前立腺がんに特徴的なタンパク質であるPSMAを標的にした「PSMA標的(放射線)治療」は、PSMAを持つがんの位置を特定し、その部位に放射性薬剤をピンポイントで届けることができる、セラノティクスを代表とする治療です。前立腺がん細胞をピンポイントに攻撃することができることから、前立腺がんに対する精密医療(プレシジョンメディシン)ということができます。
この治療法は、主に米国、オーストラリア、シンガポール、マレーシア、ドイツをはじめとする欧州で行われています。当グループでは、オーストラリアと連携してPSMA標的治療を提供しています。また現在、前立腺がんだけでなく、膵臓がんに対するセラノティクスの開発も進んでいます。
前立腺がんの中には、標準治療に対して抵抗性を示すものがあります。これが「去勢抵抗性前立腺がん」と呼ばれるもので、標準治療後にも転移や進行が見られる場合、この治療法が選択肢の一つとなります。
PSMA標的治療は、前立腺がん細胞に多く発現するPSMAを標的にした治療法です。この治療では、PSMAを選択的に狙う低分子リガンドにルテチウム-177(ルテチウム-177 PSMA-617:LuPSMA)という放射性薬剤を結合させます。これにより、全身に転移した前立腺がんのみに高線量の放射線を正確に照射することが可能です。
視覚化可能: LuPSMAは低レベルのガンマ線を放出し、これを利用して核医学画像診断が可能です。これにより、PSA値に頼らず、治療効果やがんの状態をリアルタイムで確認できます。
治療効果の随時判断: 画像診断により、治療の効果を随時判断できるため、適切な治療計画を立てることができます。

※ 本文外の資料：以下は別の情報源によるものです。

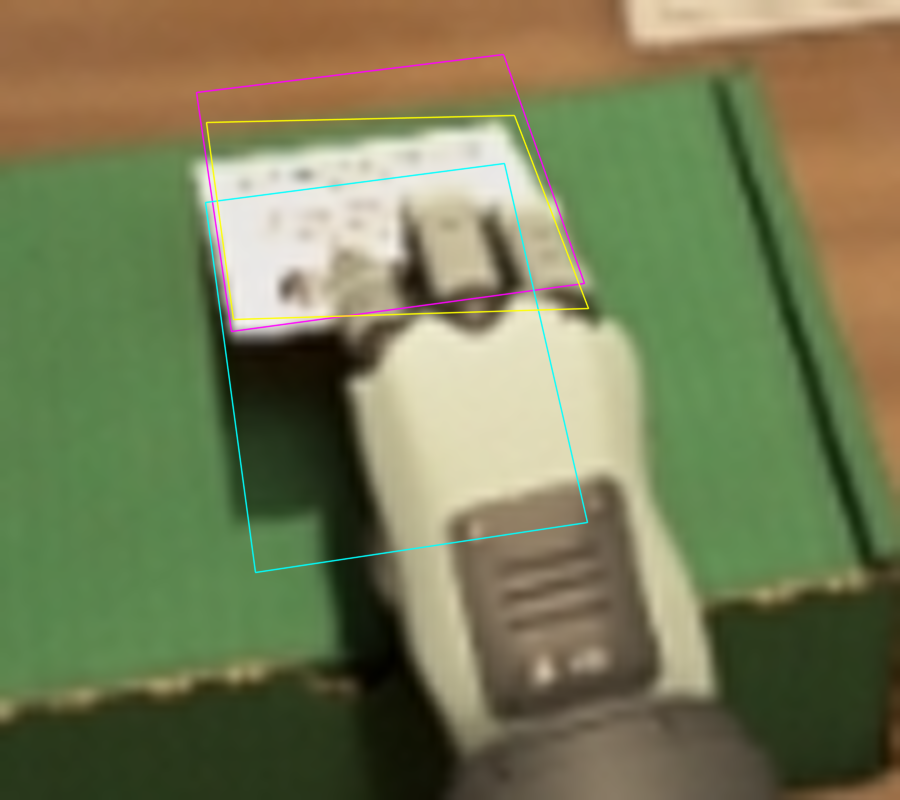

非侵襲的な治療: PSMA標的治療は、静脈に薬剤(LuPSMA)を注射し、がん細胞に集まった薬剤が放射線を放出することで治療を行います。この治療は、点滴のルートから薬剤を投与するだけなので、体への侵襲が少なく、体力のない患者にも比較的受けやすい療法です。
ドイツで開発され、欧米を中心に世界で始まっているPSMA標的治療。その効果は2017年から主要な国際学会で軒並み発表され、世界中で大変な注目を集めています。しかし日本には放射性物質の取り扱いに関する法的な制限があり、国内で検査や治療を受けられるようになるまで数年はかかるといわれています。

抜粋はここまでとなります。